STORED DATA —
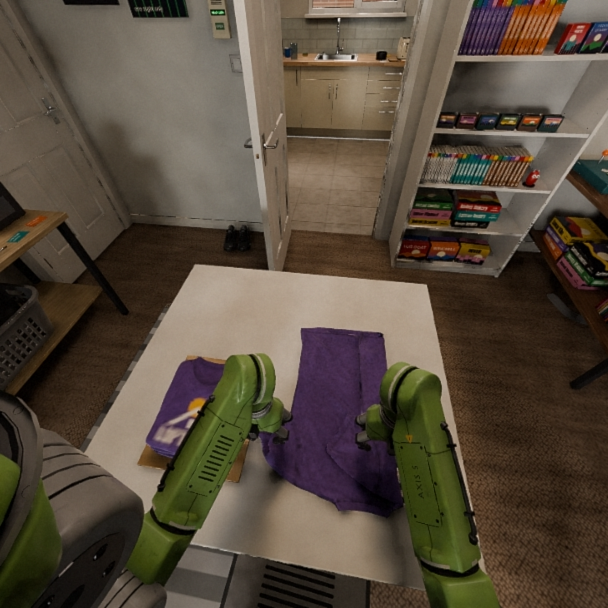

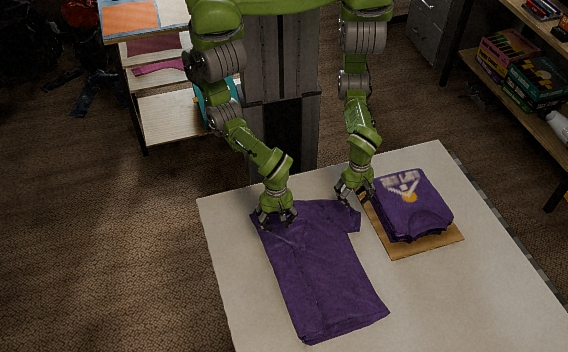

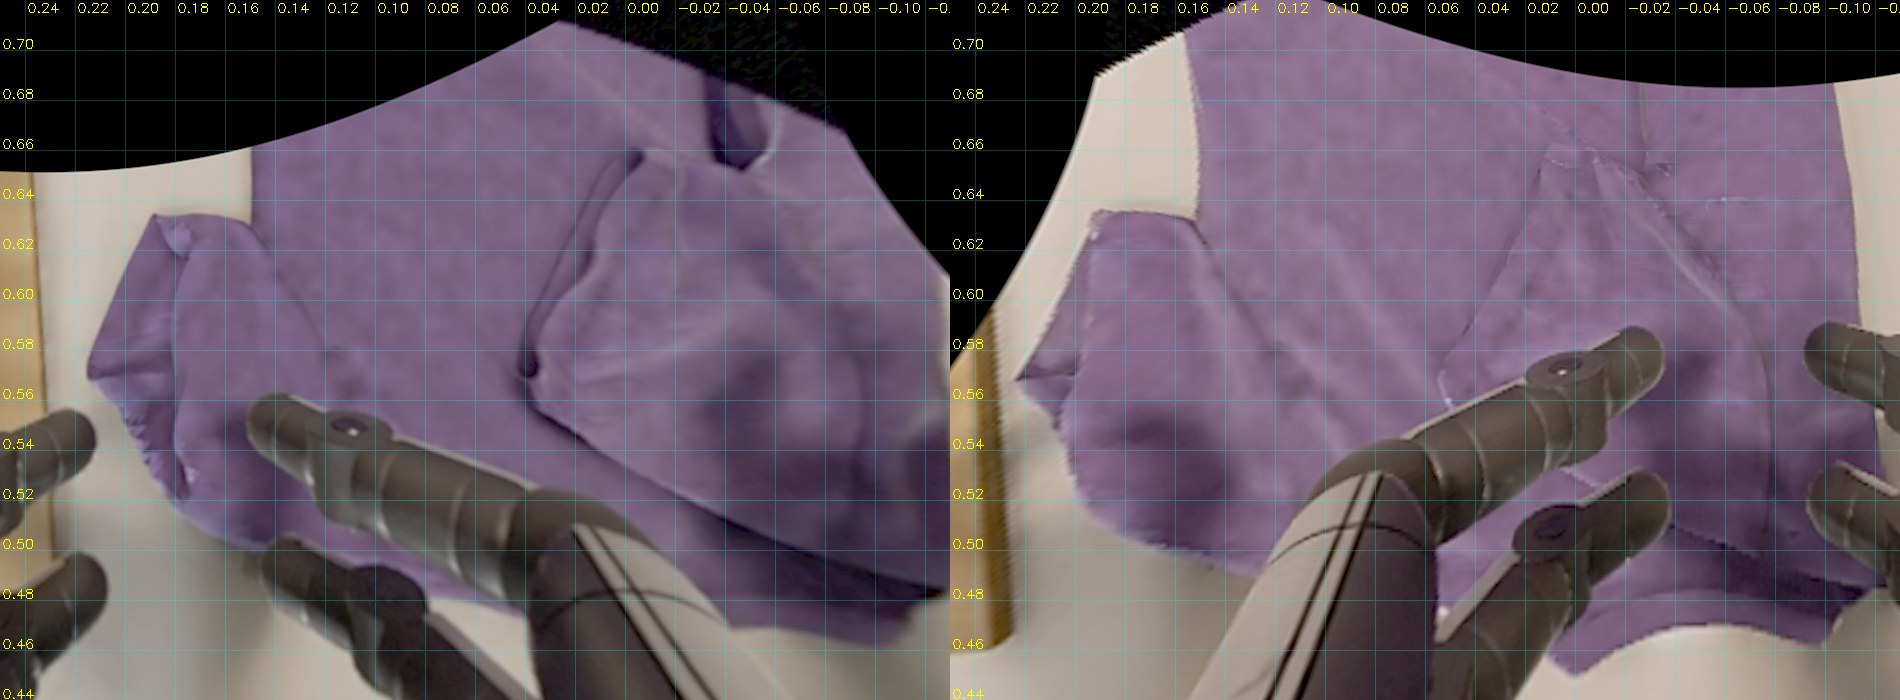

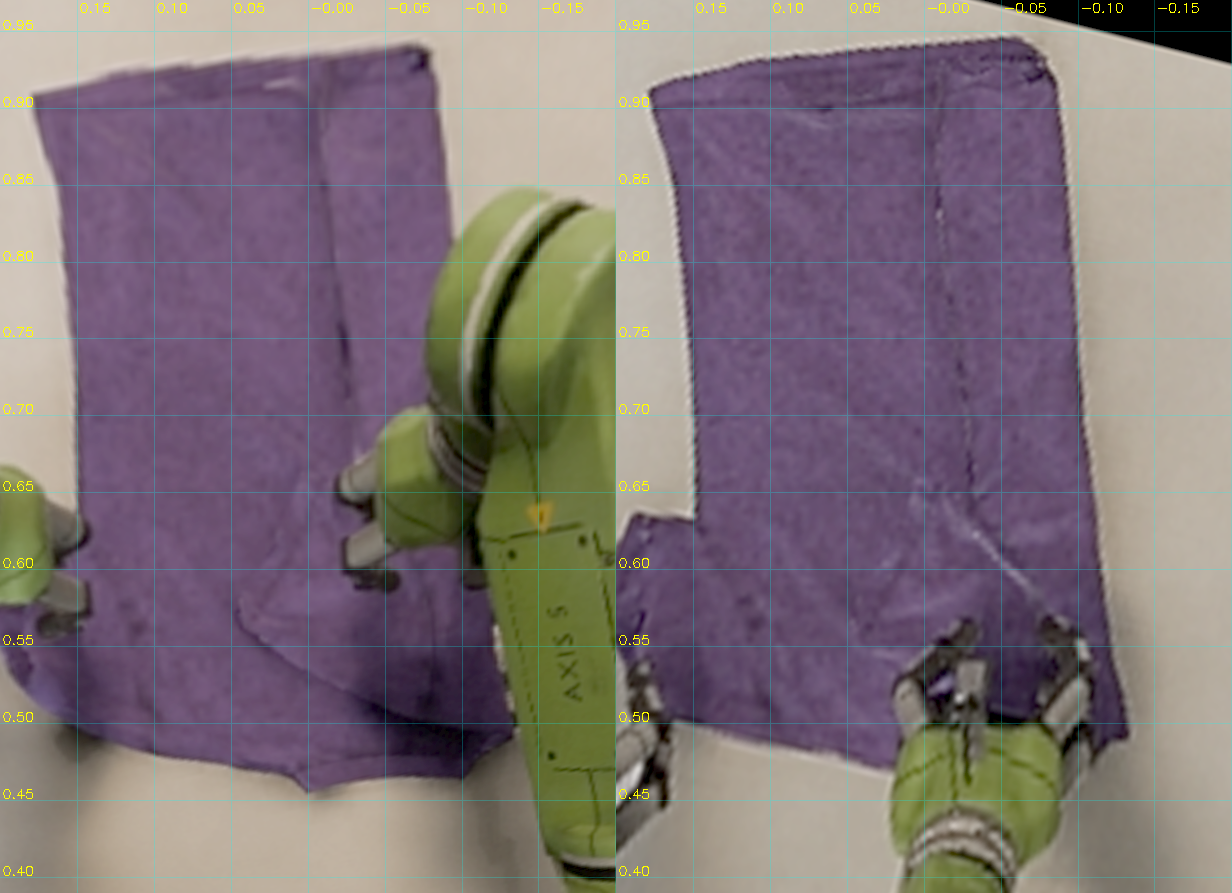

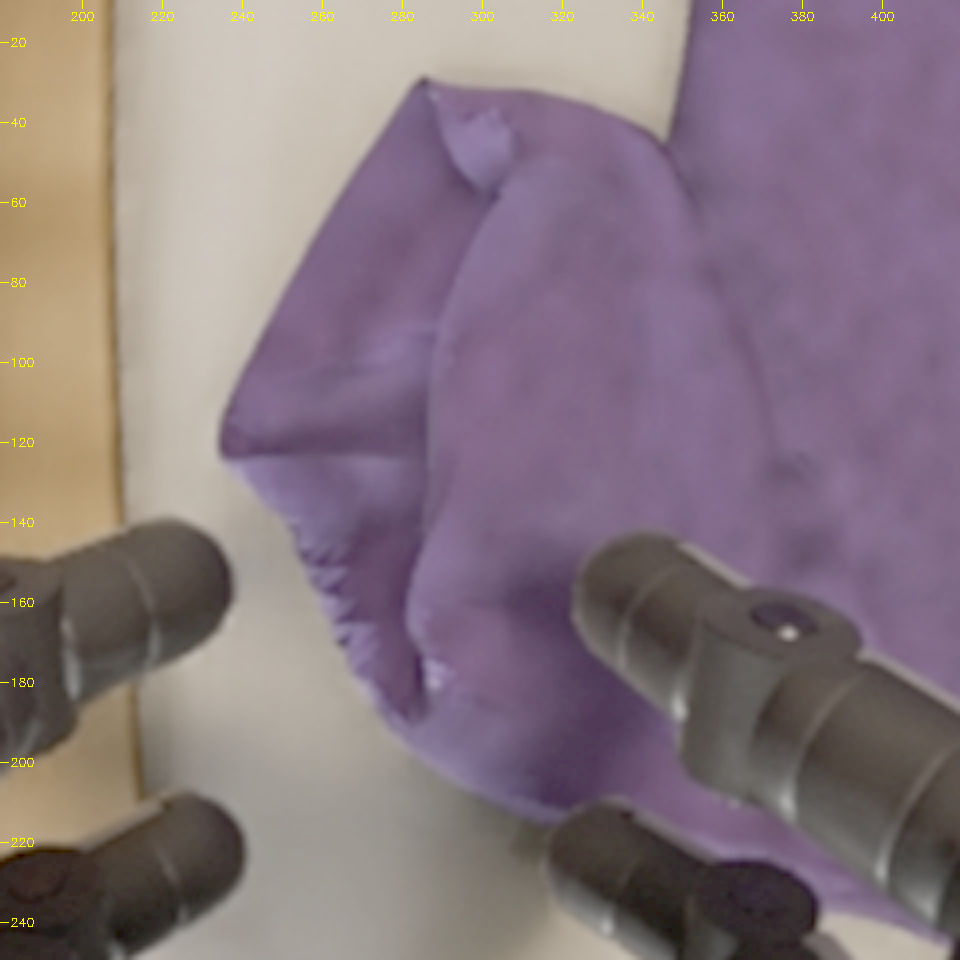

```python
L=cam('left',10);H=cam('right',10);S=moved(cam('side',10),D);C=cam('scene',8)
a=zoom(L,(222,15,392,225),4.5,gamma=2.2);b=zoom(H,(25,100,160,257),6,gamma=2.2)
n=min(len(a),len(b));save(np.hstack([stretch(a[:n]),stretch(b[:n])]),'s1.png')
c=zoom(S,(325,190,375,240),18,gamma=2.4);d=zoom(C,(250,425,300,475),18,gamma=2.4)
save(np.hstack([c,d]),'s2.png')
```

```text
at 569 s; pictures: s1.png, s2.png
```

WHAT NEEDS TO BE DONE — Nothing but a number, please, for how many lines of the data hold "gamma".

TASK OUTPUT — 2